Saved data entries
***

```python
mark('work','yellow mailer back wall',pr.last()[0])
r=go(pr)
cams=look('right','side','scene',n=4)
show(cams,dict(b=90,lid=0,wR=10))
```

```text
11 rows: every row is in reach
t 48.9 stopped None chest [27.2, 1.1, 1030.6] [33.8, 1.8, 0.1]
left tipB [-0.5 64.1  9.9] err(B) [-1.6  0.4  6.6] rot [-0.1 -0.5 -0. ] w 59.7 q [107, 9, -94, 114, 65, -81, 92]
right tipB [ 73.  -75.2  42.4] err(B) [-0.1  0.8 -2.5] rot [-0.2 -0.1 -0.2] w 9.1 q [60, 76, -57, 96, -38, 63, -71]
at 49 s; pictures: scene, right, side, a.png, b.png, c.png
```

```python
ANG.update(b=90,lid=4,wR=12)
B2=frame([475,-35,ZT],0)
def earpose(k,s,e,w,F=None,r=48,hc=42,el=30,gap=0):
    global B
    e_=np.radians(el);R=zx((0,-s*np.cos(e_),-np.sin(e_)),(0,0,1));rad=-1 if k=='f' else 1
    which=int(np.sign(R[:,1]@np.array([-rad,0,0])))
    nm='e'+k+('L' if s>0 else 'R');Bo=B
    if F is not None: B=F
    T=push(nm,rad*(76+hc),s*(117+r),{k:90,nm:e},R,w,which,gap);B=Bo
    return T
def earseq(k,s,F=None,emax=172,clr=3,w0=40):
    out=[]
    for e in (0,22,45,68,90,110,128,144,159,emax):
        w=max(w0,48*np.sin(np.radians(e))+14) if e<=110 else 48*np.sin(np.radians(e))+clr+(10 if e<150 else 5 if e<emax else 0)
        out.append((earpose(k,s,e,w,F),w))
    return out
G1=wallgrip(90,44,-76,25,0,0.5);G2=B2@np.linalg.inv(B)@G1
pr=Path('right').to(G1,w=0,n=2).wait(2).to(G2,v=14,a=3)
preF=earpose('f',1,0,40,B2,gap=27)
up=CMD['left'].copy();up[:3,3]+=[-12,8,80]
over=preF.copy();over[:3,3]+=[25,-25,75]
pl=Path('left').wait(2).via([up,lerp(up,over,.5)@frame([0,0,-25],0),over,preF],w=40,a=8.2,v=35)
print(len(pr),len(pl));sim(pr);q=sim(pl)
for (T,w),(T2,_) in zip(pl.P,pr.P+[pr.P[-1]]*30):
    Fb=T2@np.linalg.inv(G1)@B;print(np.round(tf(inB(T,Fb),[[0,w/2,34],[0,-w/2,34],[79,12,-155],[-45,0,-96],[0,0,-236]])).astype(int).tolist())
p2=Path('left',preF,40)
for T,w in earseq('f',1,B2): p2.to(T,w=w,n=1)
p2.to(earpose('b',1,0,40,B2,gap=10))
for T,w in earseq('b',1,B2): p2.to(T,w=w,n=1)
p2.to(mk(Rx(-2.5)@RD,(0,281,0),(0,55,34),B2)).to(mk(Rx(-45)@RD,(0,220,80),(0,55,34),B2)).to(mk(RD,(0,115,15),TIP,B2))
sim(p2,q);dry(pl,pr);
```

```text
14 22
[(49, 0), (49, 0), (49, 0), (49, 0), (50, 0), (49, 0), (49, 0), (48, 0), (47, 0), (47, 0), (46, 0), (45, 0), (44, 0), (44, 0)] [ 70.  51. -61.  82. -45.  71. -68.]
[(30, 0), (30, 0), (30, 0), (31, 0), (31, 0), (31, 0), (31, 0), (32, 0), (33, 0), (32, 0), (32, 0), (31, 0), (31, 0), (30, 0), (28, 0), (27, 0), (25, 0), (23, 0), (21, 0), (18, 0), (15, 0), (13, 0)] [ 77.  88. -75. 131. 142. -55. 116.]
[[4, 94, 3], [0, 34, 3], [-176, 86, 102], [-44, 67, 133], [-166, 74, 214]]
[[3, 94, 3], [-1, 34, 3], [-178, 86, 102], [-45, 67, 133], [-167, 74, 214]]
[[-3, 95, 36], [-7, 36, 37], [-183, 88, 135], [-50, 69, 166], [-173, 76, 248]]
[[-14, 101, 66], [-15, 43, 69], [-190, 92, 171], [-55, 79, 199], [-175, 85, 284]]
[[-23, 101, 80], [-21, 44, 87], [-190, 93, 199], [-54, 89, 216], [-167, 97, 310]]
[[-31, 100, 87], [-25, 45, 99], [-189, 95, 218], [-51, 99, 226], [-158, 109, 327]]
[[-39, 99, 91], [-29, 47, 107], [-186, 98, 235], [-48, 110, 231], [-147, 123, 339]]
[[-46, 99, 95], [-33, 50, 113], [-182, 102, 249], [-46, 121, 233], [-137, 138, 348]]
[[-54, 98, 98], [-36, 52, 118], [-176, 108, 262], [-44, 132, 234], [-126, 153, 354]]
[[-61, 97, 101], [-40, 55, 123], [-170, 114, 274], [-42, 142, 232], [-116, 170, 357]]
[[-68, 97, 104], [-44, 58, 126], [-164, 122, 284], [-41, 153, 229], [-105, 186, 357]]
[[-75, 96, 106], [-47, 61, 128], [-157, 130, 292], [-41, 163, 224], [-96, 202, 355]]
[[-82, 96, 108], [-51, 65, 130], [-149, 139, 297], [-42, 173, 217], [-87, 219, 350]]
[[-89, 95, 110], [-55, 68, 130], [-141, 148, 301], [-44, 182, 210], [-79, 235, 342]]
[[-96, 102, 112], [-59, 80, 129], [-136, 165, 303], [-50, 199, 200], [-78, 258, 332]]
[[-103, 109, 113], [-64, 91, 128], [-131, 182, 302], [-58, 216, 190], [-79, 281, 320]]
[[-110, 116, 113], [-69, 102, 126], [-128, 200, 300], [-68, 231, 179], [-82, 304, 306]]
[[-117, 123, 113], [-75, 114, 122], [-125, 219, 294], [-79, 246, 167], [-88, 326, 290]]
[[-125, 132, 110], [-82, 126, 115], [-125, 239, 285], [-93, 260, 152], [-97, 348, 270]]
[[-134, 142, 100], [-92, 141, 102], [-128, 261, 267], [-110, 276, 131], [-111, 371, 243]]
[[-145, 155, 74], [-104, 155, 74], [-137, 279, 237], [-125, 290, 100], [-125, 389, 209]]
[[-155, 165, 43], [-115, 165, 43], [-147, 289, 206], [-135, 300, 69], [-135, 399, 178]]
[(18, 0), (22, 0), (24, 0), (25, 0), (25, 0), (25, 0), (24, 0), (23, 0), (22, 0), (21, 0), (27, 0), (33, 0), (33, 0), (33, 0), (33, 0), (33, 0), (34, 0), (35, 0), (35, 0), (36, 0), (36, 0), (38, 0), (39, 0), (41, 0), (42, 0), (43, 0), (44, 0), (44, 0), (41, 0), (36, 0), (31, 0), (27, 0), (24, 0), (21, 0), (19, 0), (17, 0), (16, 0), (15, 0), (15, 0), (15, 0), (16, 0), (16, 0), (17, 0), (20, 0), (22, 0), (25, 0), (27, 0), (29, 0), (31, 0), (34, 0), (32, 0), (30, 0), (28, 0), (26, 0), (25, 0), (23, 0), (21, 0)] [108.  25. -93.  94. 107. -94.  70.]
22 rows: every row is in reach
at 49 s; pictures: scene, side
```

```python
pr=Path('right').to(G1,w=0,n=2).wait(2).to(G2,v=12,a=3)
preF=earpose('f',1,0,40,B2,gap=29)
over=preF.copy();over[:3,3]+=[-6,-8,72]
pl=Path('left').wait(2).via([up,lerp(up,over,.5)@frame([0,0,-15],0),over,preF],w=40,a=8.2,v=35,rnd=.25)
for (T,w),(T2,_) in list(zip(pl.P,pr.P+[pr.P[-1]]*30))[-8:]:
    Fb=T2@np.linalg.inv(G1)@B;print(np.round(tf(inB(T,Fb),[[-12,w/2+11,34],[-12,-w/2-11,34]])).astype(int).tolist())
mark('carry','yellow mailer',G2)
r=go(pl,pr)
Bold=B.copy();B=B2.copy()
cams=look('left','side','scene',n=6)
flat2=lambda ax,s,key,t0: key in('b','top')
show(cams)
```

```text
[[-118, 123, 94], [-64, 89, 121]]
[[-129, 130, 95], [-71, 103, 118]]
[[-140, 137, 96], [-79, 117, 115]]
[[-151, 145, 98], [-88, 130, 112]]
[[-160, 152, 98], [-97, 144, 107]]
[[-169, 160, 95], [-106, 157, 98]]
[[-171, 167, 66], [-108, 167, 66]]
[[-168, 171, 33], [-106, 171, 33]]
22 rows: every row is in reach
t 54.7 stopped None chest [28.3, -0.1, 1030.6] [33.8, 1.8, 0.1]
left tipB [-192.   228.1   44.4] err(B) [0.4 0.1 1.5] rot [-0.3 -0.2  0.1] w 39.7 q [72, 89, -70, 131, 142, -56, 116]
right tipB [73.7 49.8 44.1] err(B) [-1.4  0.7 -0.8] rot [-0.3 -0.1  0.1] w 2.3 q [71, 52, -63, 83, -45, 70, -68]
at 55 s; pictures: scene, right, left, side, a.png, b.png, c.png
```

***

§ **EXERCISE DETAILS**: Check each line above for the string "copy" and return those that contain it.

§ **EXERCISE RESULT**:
up=CMD['left'].copy();up[:3,3]+=[-12,8,80]
over=preF.copy();over[:3,3]+=[25,-25,75]
over=preF.copy();over[:3,3]+=[-6,-8,72]
Bold=B.copy();B=B2.copy()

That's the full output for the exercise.